Let $r$ be an automorphism of $\Bbb Q(\sqrt2,\sqrt3)$ that fixes $\Bbb Q$.
Then, $r(\sqrt2)^2 = r(2)=2$, so $r(\sqrt2)=\pm\sqrt2$.
Similarly, $r(\sqrt3)=\pm\sqrt3$.
Since an automorphism of a field is completely determiend by its generators, there are only $4$ possible automorphisms. There are three involutions, i.e. three elements with order $2$, so the group is $V_4$.
Good work so far.
When asked to find the Galois group, you generally want to find the descriptive "common name" for the group $\text{Gal}(f)$; this is useful to determine things like whether the group is solvable, etc. For example, $\text{Gal}(f) \cong S_n$ or $\text{Gal}(f) \cong \mathbb{Z}_n$. You have the elements of the Galois group correct, but you'll want to determine which group of order $4$ it actually is.

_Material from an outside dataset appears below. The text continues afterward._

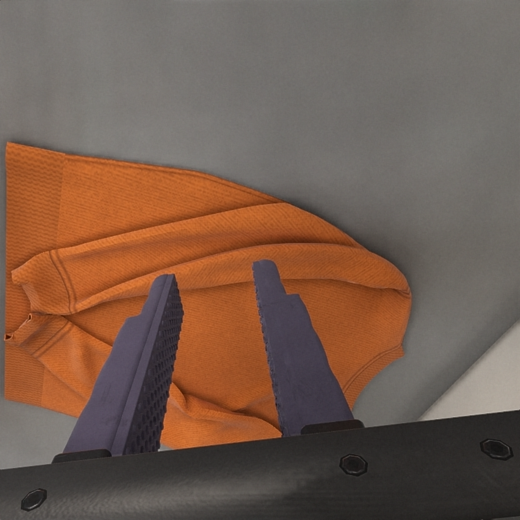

If you haven't already, think about why, for example, $\sqrt{2} \mapsto \sqrt{3}$ is invalid. Basically, you want to justify why the maps in your list actually are automorphisms and why the list is exhaustive.
One approach would be to recognize that $f(x) = (x^2 - 2)(x^2 - 3)$ splits inside $\mathbb{Q}(\sqrt{2}, \sqrt{3})$; try to justify that this is the smallest field inside which $f$ splits$^\dagger$. From here, once you've shown $[\mathbb{Q}(\sqrt{2}, \sqrt{3}): \mathbb{Q}] = 4$, then the fact that $|\text{Gal}(f)| = [\mathbb{Q}(\sqrt{2}, \sqrt{3}): \mathbb{Q}]$ shows that the list is exhaustive.

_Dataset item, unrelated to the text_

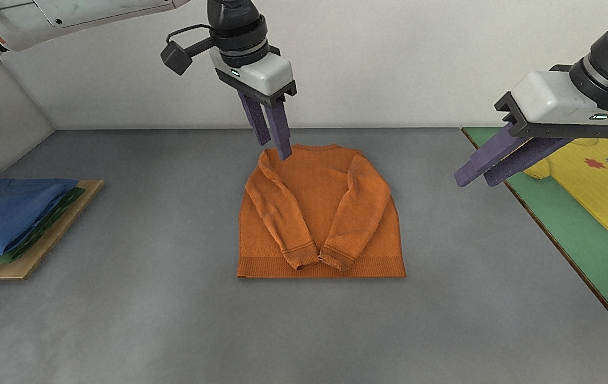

In greater generality, there is a "formulaic" approach to classifying the Galois groups of products of irreducible polynomials. See discussion here.
$^\dagger$ In order to apply the fact that $|\text{Gal}(K/\mathbb{Q})| = [K:\mathbb{Q}]$, we need to know that $K/\mathbb{Q}$ is a Galois extension. By definition, an extension is Galois $\iff$ it is both separable and normal. As every extension of $\mathbb{Q}$ is separable, it suffices to show that $K$ is normal; that is, $K$ is the splitting field for a polynomial in $\mathbb{Q}(x)$. In this case, the polynomial is, of course, $(x^2-2)(x^2-3)$.